O citado normativo acolhe os princípios dos artigos 76.º, n.º 2 e 78.º do CPT, vigentes à data do facto tributário e da realização da acção inspectiva, que esteve na génese da sindicada liquidação.
“A presunção de verdade está inteiramente associada à presunção de boa fé, pelo, pelo que não se pode afirmar que o presente artigo, ao presumir verdadeira e de boa fé as declarações dos contribuintes, tenha introduzido uma inovação substancial no procedimento tributário. Limita-se, na verdade, a consagrar e desenvolver princípios já existentes. É por se presumirem de boa fé que as declarações dos contribuintes se presumem verdadeiras. É de todo incorrecta a ideia que a presunção de boa fé constitui uma das substanciais inovações da Lei Geral Tributária perante um sistema anterior de inexistência dessa presunção, que suporia não disporem anteriormente da presunção de verdade as declarações do cidadão-contribuinte. A presunção da boa fé é, na verdade a razão de ser da presunção da verdade declarativa, de outro modo, desvalorizar-se-ia uma das principais inovações da reforma da tributação do rendimento de 1989. O seu a seu dono...”1
No caso de existirem indícios findados de que a declaração do contribuinte não reflecte ou impede o conhecimento da matéria tributável, incumbe-lhe a prova do declarado.
Havendo indícios sérios e objectivos que traduzam a probabilidade elevada de que as facturas não titulam operações reais, passa a incumbir ao impugnante recorrente o ónus de provar a sua veracidade”.
Não é necessário provar todos os pressupostos da simulação referidos no artigo 240.º do CC.
À AF basta-lhe evidenciar indícios fundados de que traduzam a probabilidade elevada de que as facturas não titulam operações reais.
A AF não precisa de fazer a “prova provada” da simulação”.
No mesmo sentido vai o Acórdão deste Supremo Tribunal, de 27/4/2004, proc nº 810/04, onde ficou consignado que “Em regra, os contribuintes não precisam de demonstrar que os documentos da sua contabilidade –designadamente, as facturas relativas a aquisições de bens ou serviços - correspondem a operações efectivamente realizadas.

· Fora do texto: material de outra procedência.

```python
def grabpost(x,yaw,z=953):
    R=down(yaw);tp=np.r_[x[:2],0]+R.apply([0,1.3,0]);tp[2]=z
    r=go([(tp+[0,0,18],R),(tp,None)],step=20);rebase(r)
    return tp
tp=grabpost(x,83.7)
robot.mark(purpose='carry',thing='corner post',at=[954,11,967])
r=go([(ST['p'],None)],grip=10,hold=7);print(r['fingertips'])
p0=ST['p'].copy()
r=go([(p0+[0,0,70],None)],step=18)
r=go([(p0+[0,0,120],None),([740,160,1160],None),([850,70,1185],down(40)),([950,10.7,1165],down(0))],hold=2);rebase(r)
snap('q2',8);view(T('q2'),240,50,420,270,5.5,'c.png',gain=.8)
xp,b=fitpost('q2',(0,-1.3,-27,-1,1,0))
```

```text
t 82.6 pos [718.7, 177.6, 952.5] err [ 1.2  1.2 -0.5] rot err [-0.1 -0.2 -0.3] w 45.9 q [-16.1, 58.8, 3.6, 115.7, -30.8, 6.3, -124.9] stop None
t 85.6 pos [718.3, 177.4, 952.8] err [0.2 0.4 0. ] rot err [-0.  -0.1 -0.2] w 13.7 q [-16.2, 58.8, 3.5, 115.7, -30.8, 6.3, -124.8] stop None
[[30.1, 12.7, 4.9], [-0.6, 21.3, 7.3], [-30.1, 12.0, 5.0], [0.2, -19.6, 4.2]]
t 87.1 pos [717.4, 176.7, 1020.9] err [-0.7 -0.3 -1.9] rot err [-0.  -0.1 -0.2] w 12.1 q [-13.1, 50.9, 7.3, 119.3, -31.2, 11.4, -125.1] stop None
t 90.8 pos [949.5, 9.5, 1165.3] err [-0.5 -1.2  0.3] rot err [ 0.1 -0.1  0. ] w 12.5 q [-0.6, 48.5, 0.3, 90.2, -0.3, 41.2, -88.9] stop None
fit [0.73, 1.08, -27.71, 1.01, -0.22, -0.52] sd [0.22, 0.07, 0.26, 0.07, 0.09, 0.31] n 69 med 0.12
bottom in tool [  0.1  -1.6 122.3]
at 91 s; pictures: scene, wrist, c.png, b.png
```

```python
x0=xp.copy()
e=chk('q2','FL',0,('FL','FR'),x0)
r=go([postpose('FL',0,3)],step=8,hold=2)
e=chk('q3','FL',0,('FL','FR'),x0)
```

Essas facturas presumem-se verdadeiras, pelo que, de acordo com a regra do nº 1 do artigo 74º da Lei Geral Tributária ( LGT) (…) é à Administração que cabe elidir a presunção, demonstrando que assim não é.”
Em suma, por tudo o que vai exposto, considerando a limitação dos poderes deste Supremo Tribunal e que a Administração Tributária não provou a convergência dos pressupostos legitimadores da sua actuação, uma vez que, segundo o Tribunal recorrido, não demonstrou a existência de indícios sérios de que as facturas não eram conformes à realidade, a impugnação judicial não podia deixar de proceder.
Assim sendo, improcede a argumentação da recorrente, devendo ser confirmado o Acórdão recorrido.

III- DECISÃO

Termos em que os Juízes da Secção do Contencioso Tributário do Supremo Tribunal Administrativo acordam, em conferência, negar provimento ao recurso, confirmando o Acórdão recorrido.

Custas pela Recorrente.
Lisboa, 3 de Abril de 2013. - Fernanda Maçãs (relatora) - Casimiro Gonçalves - Francisco Rothes.